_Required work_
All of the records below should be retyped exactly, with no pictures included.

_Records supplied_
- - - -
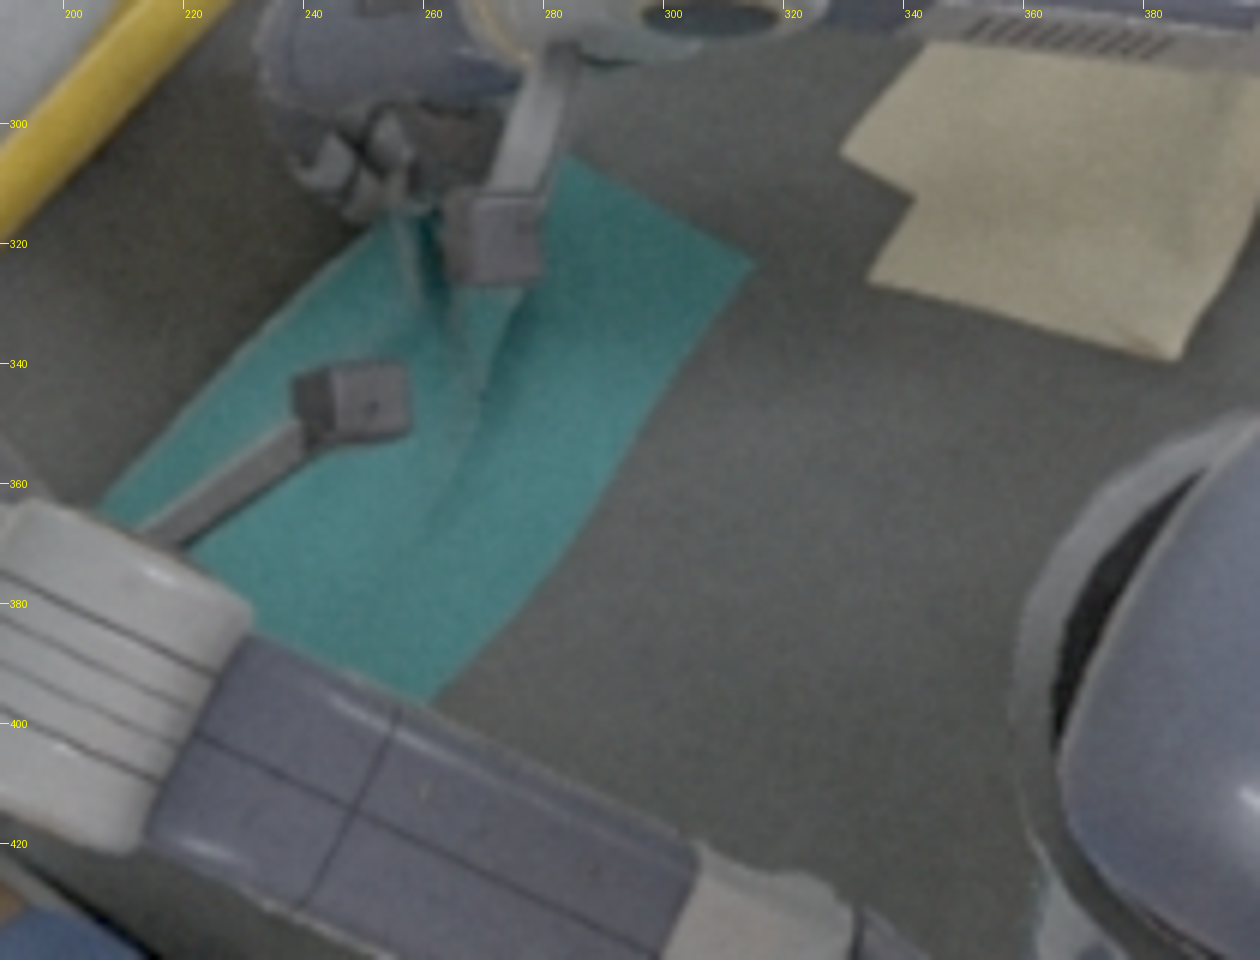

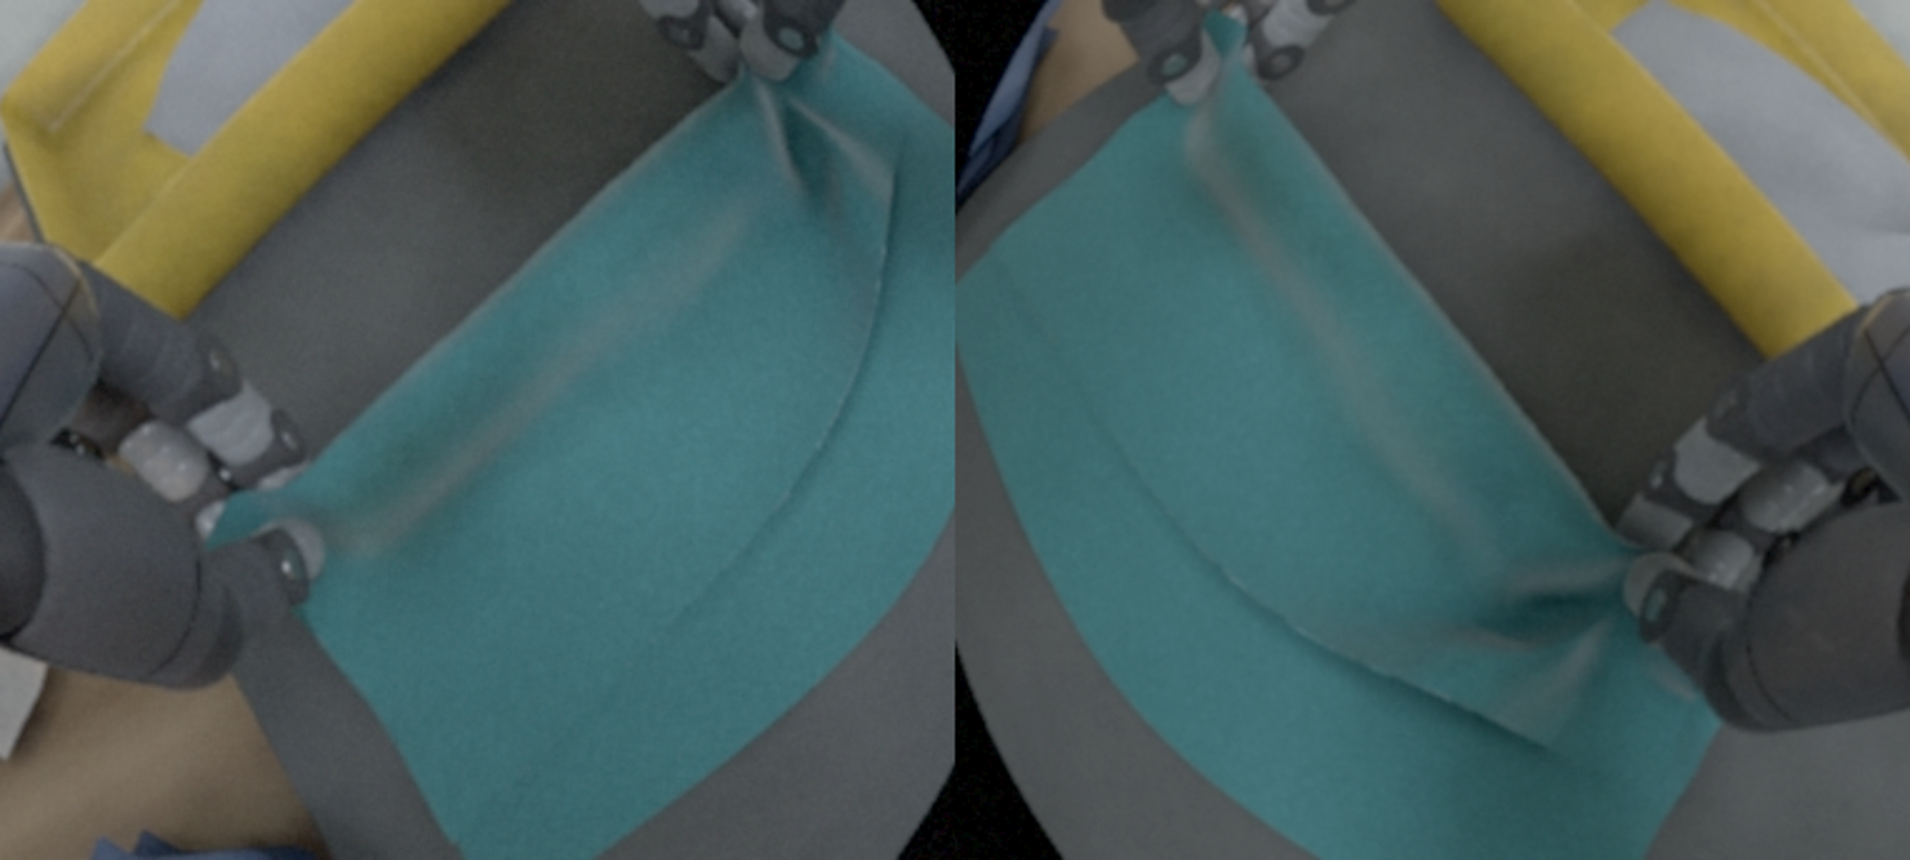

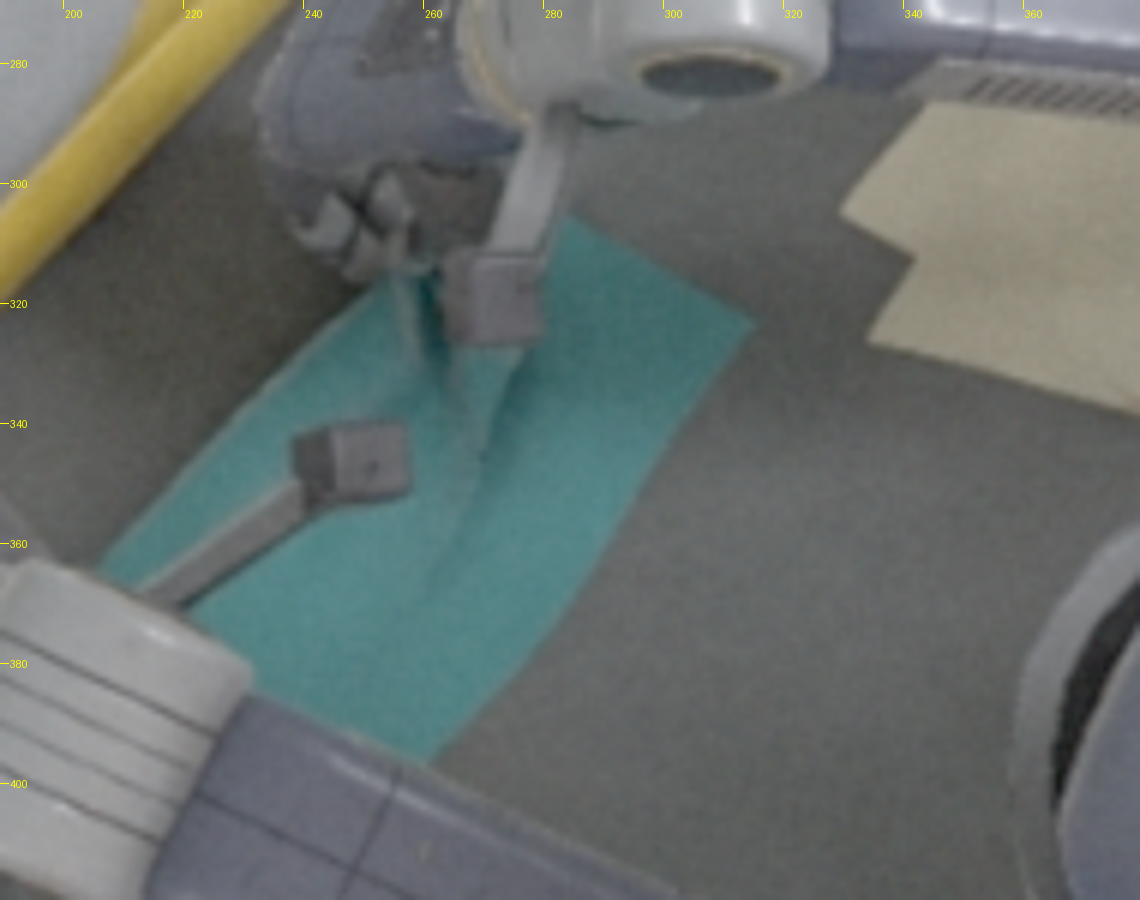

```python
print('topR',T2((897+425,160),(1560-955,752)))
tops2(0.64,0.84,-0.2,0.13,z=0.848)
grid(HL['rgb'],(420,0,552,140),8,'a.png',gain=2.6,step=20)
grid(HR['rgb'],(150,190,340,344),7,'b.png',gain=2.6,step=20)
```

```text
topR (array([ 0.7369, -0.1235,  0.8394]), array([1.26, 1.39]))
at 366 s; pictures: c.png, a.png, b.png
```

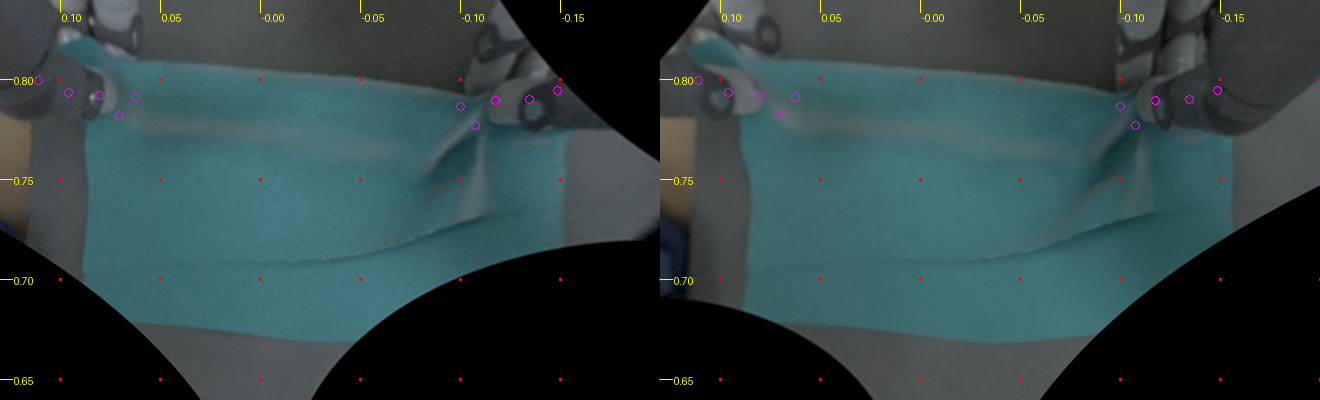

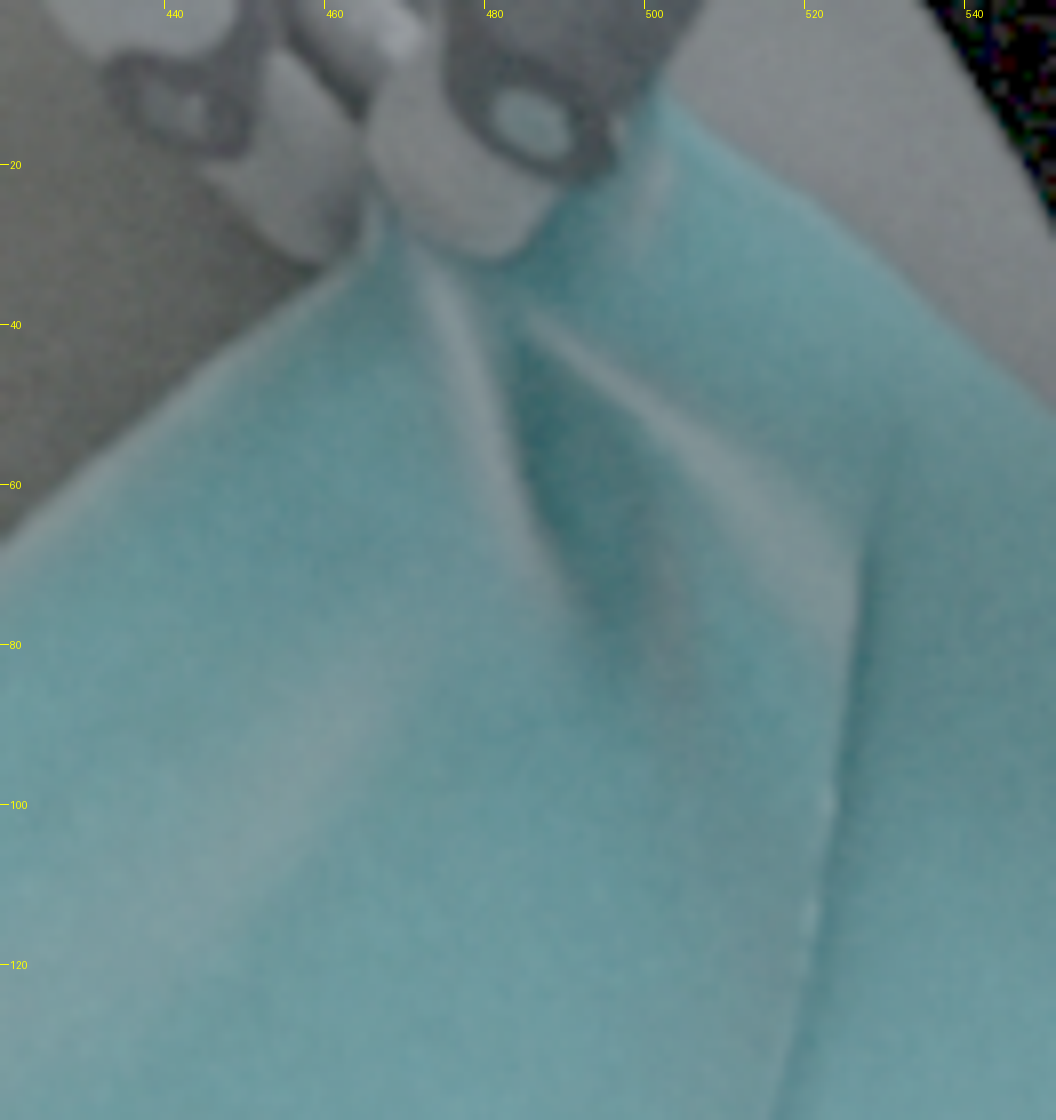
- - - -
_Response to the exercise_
```python
print('topR',T2((897+425,160),(1560-955,752)))
tops2(0.64,0.84,-0.2,0.13,z=0.848)
grid(HL['rgb'],(420,0,552,140),8,'a.png',gain=2.6,step=20)
grid(HR['rgb'],(150,190,340,344),7,'b.png',gain=2.6,step=20)
```

```text
topR (array([ 0.7369, -0.1235,  0.8394]), array([1.26, 1.39]))
at 366 s; pictures: c.png, a.png, b.png
```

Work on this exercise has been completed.